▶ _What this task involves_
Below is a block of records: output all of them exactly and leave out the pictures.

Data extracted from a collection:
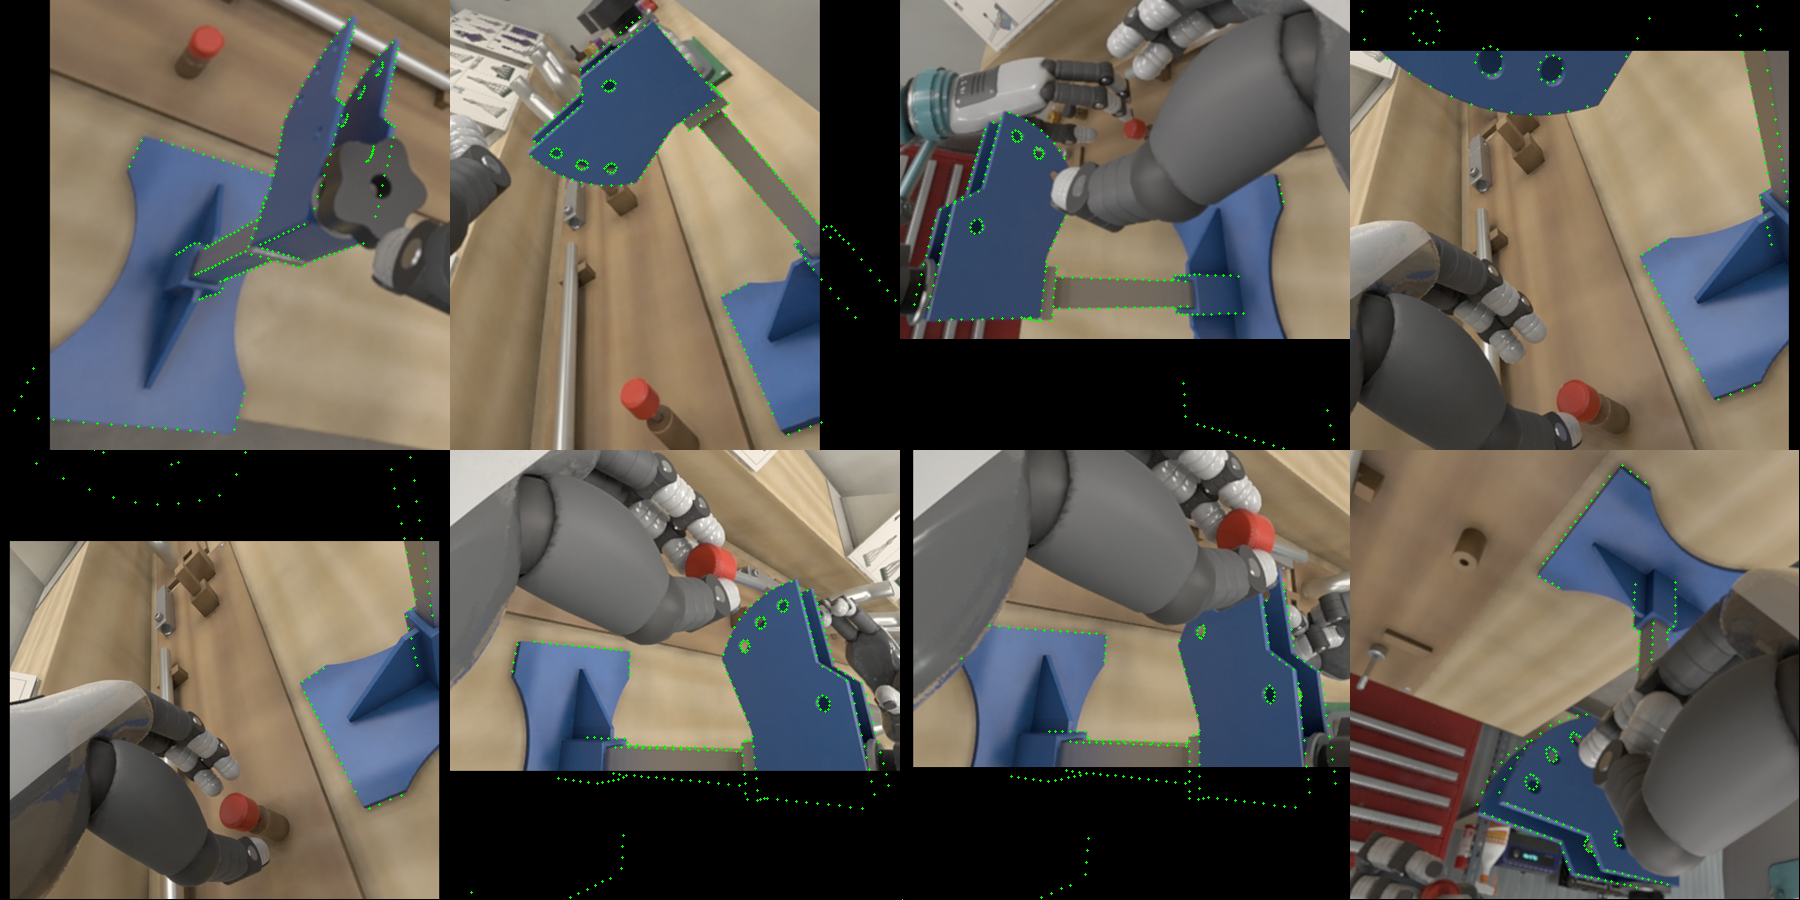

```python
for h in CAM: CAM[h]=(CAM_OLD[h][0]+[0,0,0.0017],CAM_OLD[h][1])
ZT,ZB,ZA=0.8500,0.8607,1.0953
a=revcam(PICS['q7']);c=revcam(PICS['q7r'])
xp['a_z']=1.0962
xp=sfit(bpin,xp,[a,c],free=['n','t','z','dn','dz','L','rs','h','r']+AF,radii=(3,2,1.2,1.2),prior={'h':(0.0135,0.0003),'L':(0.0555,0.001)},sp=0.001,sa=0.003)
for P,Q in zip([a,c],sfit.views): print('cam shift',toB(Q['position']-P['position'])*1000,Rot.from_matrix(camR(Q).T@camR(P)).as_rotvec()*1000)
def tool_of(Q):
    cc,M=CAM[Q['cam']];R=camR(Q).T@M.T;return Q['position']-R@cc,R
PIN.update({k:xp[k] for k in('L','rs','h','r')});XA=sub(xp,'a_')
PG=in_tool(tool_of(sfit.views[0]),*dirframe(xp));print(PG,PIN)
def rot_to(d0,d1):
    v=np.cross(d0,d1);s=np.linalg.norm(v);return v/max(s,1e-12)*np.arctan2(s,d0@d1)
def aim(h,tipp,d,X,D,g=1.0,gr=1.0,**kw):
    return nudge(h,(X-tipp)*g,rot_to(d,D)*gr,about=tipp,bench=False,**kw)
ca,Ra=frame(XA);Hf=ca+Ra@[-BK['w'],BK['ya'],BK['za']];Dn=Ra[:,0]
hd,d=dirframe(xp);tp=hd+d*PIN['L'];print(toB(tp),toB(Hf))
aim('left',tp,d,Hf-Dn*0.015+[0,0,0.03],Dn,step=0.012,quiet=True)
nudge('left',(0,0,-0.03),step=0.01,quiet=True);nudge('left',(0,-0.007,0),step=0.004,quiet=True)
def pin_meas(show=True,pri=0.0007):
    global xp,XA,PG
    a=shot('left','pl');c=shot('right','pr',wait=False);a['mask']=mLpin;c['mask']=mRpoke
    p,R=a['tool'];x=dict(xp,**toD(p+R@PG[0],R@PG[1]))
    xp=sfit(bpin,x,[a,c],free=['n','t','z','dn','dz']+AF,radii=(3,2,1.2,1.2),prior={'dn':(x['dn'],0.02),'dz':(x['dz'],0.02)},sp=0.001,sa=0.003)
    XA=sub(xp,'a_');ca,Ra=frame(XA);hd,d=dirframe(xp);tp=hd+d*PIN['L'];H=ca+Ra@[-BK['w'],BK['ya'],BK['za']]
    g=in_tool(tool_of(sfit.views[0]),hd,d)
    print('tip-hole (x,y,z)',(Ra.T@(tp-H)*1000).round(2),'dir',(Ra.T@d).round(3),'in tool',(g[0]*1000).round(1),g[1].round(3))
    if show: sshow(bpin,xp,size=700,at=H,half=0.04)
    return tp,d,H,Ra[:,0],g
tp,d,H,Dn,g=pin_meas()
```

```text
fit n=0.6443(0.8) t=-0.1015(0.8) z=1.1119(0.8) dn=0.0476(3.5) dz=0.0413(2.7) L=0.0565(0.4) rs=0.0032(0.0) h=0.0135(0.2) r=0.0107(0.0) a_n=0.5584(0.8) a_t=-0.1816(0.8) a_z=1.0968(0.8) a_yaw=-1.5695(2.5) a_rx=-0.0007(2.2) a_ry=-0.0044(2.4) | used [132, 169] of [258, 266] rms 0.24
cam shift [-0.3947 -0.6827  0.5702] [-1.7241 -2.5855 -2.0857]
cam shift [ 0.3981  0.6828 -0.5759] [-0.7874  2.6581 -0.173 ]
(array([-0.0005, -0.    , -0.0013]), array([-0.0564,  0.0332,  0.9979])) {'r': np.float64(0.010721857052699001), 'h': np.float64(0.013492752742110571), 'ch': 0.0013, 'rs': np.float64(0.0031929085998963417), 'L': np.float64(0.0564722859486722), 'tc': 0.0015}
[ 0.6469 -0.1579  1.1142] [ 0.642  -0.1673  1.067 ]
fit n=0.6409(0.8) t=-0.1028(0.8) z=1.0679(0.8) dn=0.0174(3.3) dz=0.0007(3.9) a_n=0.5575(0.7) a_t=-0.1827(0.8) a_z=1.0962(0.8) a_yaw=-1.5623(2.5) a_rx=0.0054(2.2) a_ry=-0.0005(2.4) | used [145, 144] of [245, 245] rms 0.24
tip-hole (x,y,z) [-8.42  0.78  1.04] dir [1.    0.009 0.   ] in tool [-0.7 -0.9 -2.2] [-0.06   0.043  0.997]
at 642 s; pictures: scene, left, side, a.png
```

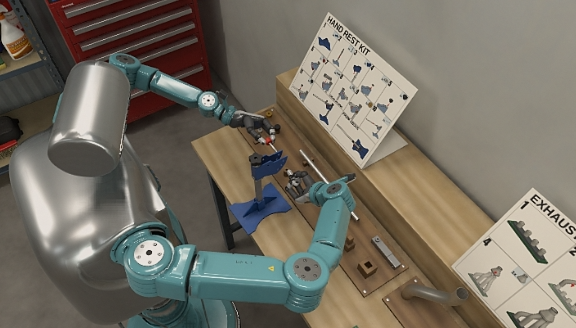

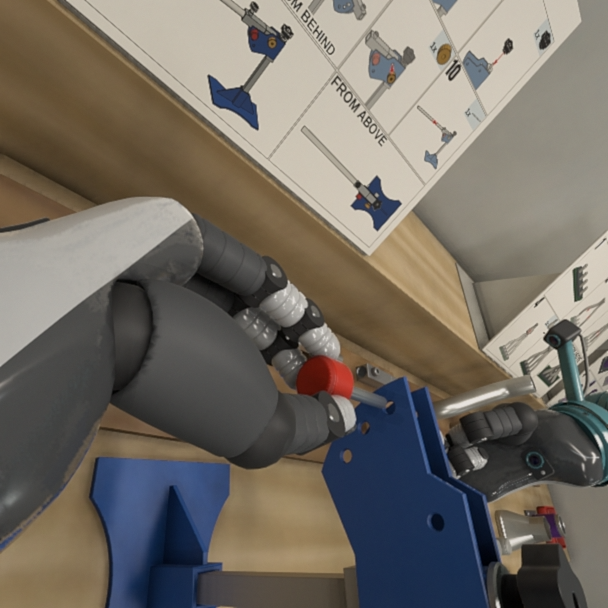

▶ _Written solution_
```python
for h in CAM: CAM[h]=(CAM_OLD[h][0]+[0,0,0.0017],CAM_OLD[h][1])
ZT,ZB,ZA=0.8500,0.8607,1.0953
a=revcam(PICS['q7']);c=revcam(PICS['q7r'])
xp['a_z']=1.0962
xp=sfit(bpin,xp,[a,c],free=['n','t','z','dn','dz','L','rs','h','r']+AF,radii=(3,2,1.2,1.2),prior={'h':(0.0135,0.0003),'L':(0.0555,0.001)},sp=0.001,sa=0.003)
for P,Q in zip([a,c],sfit.views): print('cam shift',toB(Q['position']-P['position'])*1000,Rot.from_matrix(camR(Q).T@camR(P)).as_rotvec()*1000)
def tool_of(Q):
    cc,M=CAM[Q['cam']];R=camR(Q).T@M.T;return Q['position']-R@cc,R
PIN.update({k:xp[k] for k in('L','rs','h','r')});XA=sub(xp,'a_')
PG=in_tool(tool_of(sfit.views[0]),*dirframe(xp));print(PG,PIN)
def rot_to(d0,d1):
    v=np.cross(d0,d1);s=np.linalg.norm(v);return v/max(s,1e-12)*np.arctan2(s,d0@d1)
def aim(h,tipp,d,X,D,g=1.0,gr=1.0,**kw):
    return nudge(h,(X-tipp)*g,rot_to(d,D)*gr,about=tipp,bench=False,**kw)
ca,Ra=frame(XA);Hf=ca+Ra@[-BK['w'],BK['ya'],BK['za']];Dn=Ra[:,0]
hd,d=dirframe(xp);tp=hd+d*PIN['L'];print(toB(tp),toB(Hf))
aim('left',tp,d,Hf-Dn*0.015+[0,0,0.03],Dn,step=0.012,quiet=True)
nudge('left',(0,0,-0.03),step=0.01,quiet=True);nudge('left',(0,-0.007,0),step=0.004,quiet=True)
def pin_meas(show=True,pri=0.0007):
    global xp,XA,PG
    a=shot('left','pl');c=shot('right','pr',wait=False);a['mask']=mLpin;c['mask']=mRpoke
    p,R=a['tool'];x=dict(xp,**toD(p+R@PG[0],R@PG[1]))
    xp=sfit(bpin,x,[a,c],free=['n','t','z','dn','dz']+AF,radii=(3,2,1.2,1.2),prior={'dn':(x['dn'],0.02),'dz':(x['dz'],0.02)},sp=0.001,sa=0.003)
    XA=sub(xp,'a_');ca,Ra=frame(XA);hd,d=dirframe(xp);tp=hd+d*PIN['L'];H=ca+Ra@[-BK['w'],BK['ya'],BK['za']]
    g=in_tool(tool_of(sfit.views[0]),hd,d)
    print('tip-hole (x,y,z)',(Ra.T@(tp-H)*1000).round(2),'dir',(Ra.T@d).round(3),'in tool',(g[0]*1000).round(1),g[1].round(3))
    if show: sshow(bpin,xp,size=700,at=H,half=0.04)
    return tp,d,H,Ra[:,0],g
tp,d,H,Dn,g=pin_meas()
```

```text
fit n=0.6443(0.8) t=-0.1015(0.8) z=1.1119(0.8) dn=0.0476(3.5) dz=0.0413(2.7) L=0.0565(0.4) rs=0.0032(0.0) h=0.0135(0.2) r=0.0107(0.0) a_n=0.5584(0.8) a_t=-0.1816(0.8) a_z=1.0968(0.8) a_yaw=-1.5695(2.5) a_rx=-0.0007(2.2) a_ry=-0.0044(2.4) | used [132, 169] of [258, 266] rms 0.24
cam shift [-0.3947 -0.6827  0.5702] [-1.7241 -2.5855 -2.0857]
cam shift [ 0.3981  0.6828 -0.5759] [-0.7874  2.6581 -0.173 ]
(array([-0.0005, -0.    , -0.0013]), array([-0.0564,  0.0332,  0.9979])) {'r': np.float64(0.010721857052699001), 'h': np.float64(0.013492752742110571), 'ch': 0.0013, 'rs': np.float64(0.0031929085998963417), 'L': np.float64(0.0564722859486722), 'tc': 0.0015}
[ 0.6469 -0.1579  1.1142] [ 0.642  -0.1673  1.067 ]
fit n=0.6409(0.8) t=-0.1028(0.8) z=1.0679(0.8) dn=0.0174(3.3) dz=0.0007(3.9) a_n=0.5575(0.7) a_t=-0.1827(0.8) a_z=1.0962(0.8) a_yaw=-1.5623(2.5) a_rx=0.0054(2.2) a_ry=-0.0005(2.4) | used [145, 144] of [245, 245] rms 0.24
tip-hole (x,y,z) [-8.42  0.78  1.04] dir [1.    0.009 0.   ] in tool [-0.7 -0.9 -2.2] [-0.06   0.043  0.997]
at 642 s; pictures: scene, left, side, a.png
```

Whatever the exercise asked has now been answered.